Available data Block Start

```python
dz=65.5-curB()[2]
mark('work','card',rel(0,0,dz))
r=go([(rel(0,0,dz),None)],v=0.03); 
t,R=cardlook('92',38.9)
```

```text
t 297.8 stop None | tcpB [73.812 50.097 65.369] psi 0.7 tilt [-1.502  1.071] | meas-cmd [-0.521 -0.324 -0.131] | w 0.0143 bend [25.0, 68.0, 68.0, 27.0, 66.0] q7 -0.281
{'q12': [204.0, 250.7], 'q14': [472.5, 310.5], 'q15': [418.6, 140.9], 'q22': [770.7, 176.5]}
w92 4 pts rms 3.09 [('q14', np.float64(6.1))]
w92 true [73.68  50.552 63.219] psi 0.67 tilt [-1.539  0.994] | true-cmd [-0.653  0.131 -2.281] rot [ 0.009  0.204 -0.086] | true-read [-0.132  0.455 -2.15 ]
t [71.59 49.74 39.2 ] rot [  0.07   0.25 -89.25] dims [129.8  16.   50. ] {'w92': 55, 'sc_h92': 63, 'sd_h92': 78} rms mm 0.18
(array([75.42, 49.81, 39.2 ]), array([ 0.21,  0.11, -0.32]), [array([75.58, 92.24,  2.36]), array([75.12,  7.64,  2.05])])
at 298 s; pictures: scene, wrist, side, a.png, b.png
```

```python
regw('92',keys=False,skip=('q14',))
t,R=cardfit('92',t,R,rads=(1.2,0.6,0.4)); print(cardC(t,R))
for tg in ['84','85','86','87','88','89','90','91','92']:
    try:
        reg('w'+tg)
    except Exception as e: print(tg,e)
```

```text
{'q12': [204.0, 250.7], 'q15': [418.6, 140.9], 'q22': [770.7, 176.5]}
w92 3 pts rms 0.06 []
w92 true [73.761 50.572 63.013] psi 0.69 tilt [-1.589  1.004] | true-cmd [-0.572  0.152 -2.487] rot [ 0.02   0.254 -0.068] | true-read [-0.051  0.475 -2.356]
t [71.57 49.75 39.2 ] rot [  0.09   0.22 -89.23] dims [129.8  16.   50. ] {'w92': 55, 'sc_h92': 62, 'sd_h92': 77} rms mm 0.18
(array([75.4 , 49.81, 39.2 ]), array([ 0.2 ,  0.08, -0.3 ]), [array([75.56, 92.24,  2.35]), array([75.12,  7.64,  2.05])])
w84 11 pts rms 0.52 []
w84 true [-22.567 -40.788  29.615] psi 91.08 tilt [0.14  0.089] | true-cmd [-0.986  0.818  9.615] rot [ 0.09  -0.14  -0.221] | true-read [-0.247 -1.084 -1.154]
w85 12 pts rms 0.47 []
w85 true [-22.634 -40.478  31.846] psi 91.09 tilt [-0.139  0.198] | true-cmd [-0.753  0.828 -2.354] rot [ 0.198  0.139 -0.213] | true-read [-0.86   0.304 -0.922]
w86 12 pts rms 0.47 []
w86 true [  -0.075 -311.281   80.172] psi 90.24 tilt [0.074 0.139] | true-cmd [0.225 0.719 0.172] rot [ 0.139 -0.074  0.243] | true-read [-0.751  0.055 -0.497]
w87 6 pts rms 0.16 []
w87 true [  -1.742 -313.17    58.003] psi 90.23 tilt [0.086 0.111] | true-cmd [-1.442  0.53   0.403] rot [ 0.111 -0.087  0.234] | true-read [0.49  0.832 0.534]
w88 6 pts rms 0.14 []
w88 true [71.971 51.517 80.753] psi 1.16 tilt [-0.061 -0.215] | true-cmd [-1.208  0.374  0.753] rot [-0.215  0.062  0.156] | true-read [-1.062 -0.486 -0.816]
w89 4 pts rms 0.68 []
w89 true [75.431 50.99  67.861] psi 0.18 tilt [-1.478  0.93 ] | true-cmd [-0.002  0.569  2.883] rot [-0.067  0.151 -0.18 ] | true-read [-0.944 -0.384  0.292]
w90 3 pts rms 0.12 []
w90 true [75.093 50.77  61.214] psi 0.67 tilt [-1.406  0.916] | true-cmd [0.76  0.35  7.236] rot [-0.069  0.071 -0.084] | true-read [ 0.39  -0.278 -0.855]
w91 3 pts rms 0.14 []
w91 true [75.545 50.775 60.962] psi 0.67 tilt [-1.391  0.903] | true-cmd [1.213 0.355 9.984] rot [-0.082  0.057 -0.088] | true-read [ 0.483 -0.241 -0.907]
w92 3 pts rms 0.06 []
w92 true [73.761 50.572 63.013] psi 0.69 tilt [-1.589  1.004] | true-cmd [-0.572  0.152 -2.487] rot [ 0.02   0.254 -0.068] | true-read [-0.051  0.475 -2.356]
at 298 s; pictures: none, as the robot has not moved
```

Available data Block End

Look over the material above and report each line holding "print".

t,R=cardfit('92',t,R,rads=(1.2,0.6,0.4)); print(cardC(t,R))
    except Exception as e: print(tg,e)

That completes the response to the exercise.